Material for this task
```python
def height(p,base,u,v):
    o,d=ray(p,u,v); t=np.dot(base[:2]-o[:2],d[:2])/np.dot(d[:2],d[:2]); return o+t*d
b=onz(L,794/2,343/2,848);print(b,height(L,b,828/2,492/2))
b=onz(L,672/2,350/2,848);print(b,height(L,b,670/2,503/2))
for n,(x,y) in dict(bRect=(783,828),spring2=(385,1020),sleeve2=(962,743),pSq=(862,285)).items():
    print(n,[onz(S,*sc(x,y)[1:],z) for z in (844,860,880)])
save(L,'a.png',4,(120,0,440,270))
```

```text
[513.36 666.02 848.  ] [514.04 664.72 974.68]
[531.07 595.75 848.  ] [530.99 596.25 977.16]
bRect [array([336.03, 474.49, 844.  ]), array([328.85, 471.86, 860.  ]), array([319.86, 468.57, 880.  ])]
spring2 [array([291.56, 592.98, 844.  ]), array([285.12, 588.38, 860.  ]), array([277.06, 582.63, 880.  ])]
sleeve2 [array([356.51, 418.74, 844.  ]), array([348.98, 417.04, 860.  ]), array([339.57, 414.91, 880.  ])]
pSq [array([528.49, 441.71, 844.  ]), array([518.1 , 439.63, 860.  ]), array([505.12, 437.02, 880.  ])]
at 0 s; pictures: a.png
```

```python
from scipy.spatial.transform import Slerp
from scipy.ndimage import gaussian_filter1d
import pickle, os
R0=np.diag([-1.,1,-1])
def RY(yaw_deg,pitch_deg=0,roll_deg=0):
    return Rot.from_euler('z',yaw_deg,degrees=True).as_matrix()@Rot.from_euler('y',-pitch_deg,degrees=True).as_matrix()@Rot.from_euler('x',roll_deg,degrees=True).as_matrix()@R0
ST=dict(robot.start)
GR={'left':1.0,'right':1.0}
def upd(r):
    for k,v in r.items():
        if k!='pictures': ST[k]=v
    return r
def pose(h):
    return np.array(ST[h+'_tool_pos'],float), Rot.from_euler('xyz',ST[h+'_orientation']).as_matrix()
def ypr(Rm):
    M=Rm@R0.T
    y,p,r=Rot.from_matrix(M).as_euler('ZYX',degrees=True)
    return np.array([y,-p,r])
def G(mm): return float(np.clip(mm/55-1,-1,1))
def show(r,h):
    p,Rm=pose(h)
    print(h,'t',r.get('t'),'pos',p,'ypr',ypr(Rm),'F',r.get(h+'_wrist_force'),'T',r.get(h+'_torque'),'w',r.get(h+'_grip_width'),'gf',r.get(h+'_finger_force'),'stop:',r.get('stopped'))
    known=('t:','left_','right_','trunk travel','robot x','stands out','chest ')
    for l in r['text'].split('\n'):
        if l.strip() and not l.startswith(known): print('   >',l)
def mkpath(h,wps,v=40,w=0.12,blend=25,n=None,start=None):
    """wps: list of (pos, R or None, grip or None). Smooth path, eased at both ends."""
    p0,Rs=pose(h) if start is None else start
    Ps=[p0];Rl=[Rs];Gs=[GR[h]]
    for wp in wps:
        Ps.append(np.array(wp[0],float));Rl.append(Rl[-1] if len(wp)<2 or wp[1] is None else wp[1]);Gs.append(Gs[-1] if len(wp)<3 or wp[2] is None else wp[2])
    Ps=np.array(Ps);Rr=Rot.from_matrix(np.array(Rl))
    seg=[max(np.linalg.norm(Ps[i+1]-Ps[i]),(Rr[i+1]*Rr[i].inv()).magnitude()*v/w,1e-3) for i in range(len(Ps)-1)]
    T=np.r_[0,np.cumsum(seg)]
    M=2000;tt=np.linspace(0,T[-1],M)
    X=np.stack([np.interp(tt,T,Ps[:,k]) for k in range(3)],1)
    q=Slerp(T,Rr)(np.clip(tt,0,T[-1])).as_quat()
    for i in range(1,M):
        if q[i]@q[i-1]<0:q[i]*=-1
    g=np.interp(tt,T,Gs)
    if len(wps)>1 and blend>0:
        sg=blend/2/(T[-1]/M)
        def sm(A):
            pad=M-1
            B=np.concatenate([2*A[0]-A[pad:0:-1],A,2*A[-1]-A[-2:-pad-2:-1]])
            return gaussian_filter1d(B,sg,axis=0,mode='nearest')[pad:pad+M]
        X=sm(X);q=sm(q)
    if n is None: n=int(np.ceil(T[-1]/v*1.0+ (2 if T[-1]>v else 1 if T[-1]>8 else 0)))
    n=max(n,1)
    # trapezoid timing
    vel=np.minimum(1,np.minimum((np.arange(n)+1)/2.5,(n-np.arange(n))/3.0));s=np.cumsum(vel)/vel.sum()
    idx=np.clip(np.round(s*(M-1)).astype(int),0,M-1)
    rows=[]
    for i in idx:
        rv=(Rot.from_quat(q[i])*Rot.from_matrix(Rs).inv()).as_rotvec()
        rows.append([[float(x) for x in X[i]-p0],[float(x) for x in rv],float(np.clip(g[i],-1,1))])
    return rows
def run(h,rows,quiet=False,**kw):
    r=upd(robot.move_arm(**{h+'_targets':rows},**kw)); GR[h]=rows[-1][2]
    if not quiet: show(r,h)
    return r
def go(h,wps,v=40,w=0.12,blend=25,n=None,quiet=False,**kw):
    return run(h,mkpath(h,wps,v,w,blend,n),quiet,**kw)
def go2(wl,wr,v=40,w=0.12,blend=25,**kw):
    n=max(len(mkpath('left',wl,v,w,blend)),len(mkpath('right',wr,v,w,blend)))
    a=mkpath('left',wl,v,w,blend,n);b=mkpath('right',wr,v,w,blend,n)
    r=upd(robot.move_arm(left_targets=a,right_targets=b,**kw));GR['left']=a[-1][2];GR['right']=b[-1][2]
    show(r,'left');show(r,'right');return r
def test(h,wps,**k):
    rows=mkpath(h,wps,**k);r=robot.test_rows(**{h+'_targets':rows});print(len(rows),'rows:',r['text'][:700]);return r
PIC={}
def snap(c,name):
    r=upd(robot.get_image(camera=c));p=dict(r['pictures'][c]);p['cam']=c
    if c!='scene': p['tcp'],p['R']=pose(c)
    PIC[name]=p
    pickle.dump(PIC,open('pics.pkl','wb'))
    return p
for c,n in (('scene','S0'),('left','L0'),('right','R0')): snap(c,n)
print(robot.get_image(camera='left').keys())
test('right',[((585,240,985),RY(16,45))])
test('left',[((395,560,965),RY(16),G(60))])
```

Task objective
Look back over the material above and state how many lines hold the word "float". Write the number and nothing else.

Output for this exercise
4